His family came from Derbyshire and Yorkshire. Derek's parents lived in Holloway during the war and moved to Northolt soon afterwards. He attended Ealing Grammar School and afterwards studied history at Oriel College, Oxford. He then began work on his PhD on the history of Winchester, supervised by W.A. Pantin, and joined the archaeological excavations in Winchester under Martin Biddle where he met Suzanne.

Keene's interests included woodworking and joinery and also in rural pursuits including scything, hedge laying and woodland management. He travelled widely, often with Suzanne.

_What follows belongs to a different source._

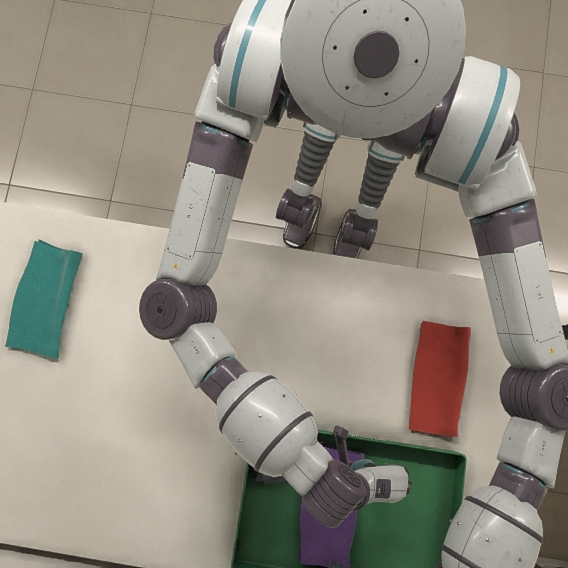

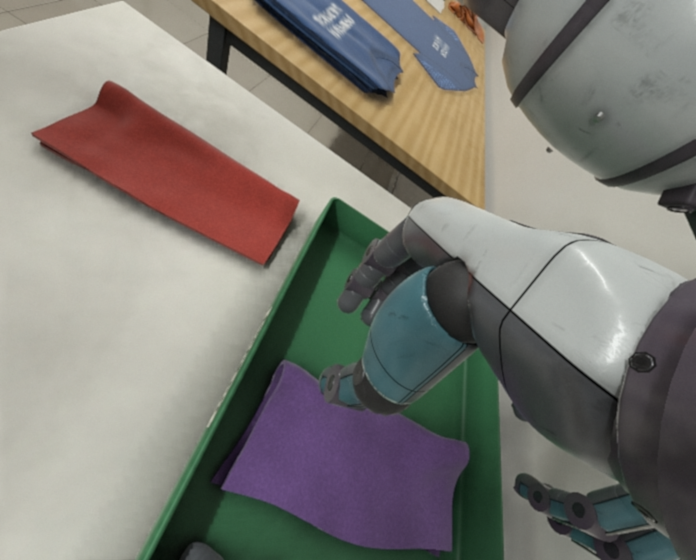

As an undergraduate he was a member of expeditions to Greece and Libya. While in Libya he contracted amoebic dysentery and received excellent treatment in hospital in Sabha, Libya, an experience that he remembered all his life and often referred to, sometimes comparing it favourably to hospitals in the UK. He had many friends and professional colleagues in numerous countries, especially Italy, France and the United States. His other interests included hiking, in countries both hot such as Cyprus, Crete and Spain, and cold including Scotland and Norway.

Keene died from Alzheimer's disease at a care home in Croydon on 17 April 2021, at the age of 78.